Experiment: II. Pappataci Fever. Page 508: “The organism circulates in the blood of the patients during the first 24 hours after the beginning of the fever. Its presence is betrayed only from the pathogenicity (infectivity) of the blood for healthy and receptive (not immune) human beings. If such an individual were to be injected with the blood of a subcutaneously feverish person he would fall ill * * * of a fever attack typical in every respect. This experiment was at first successfully performed by Doerr (1908), later by Doerr and Russ in the Hercegovina, by Birt in Malta, by Tedeschi and Napolitani in Italy, by Lepine (Three Days Fever in Syria, Bull. Soc. path. exot. 20, 251, 1927) in Syria. The experiment was repeated by Kligler and Ashner in Palestine and furnished positive results in about 35 single experiments. In this connection it must be considered that, almost without exception, the inoculated persons lived in areas free from epidemics and phlebotomus so that an accidental natural infection was out of the question from the beginning.”

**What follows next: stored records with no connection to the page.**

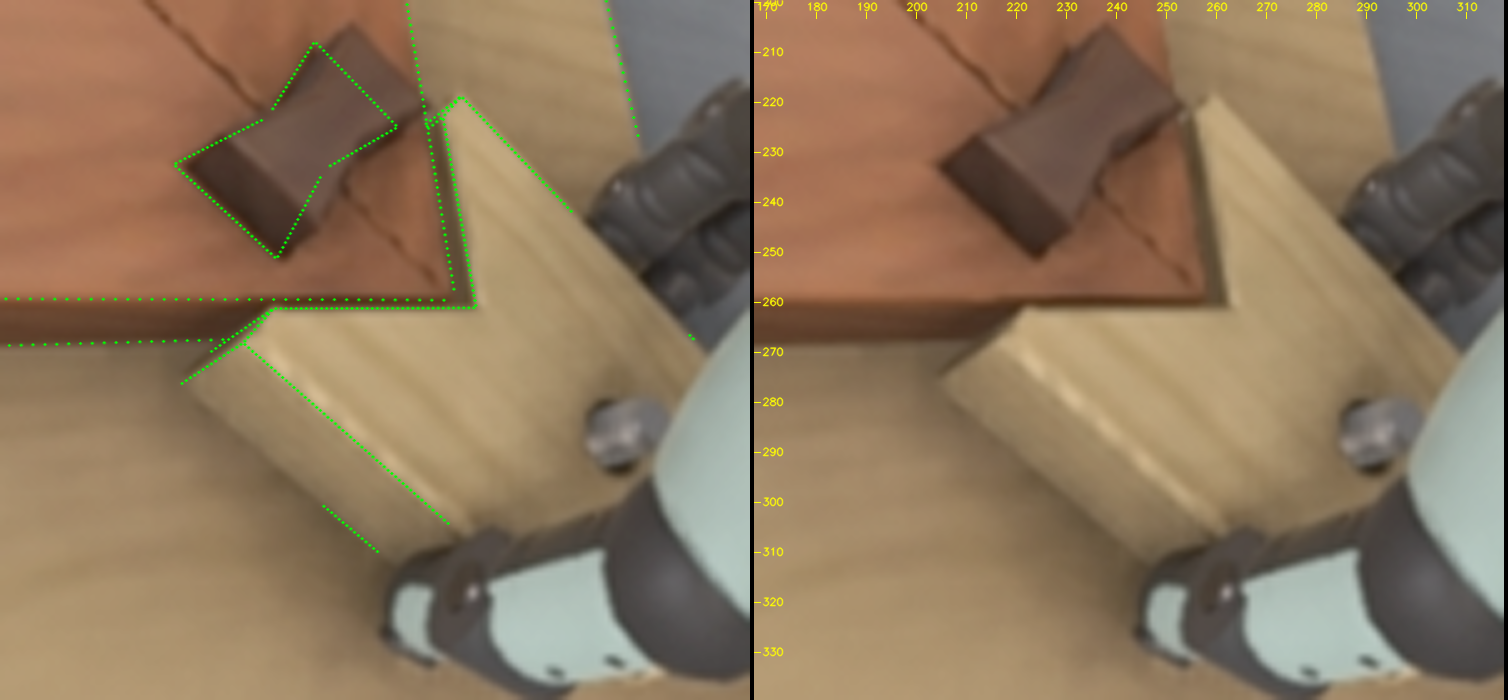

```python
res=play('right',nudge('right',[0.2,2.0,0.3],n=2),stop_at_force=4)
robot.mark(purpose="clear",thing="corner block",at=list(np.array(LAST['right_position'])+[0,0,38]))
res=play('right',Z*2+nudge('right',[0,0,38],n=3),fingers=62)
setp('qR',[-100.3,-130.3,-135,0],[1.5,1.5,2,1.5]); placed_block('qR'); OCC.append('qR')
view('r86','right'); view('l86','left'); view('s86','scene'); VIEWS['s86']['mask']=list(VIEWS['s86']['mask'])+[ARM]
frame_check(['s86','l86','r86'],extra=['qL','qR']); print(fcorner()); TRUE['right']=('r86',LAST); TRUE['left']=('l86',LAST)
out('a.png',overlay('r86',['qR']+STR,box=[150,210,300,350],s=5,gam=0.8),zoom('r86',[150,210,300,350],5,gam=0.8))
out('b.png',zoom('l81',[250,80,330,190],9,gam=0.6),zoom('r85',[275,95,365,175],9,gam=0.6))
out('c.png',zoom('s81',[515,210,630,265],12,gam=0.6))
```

Page 513: “But Whittingham and Rook brought infected phlebotomus from Malta to England. They succeeded in breeding imagines from the eggs of flies laid in England and infecting human beings by the bites of these flies, that is producing fever attacks. In this way, the question of where the virus of the Pappataci fever remains over the winter would apparently be answered.”
Experimental persons: About 35.
Result: Determination and confirmation of the etiology and the method of transmission.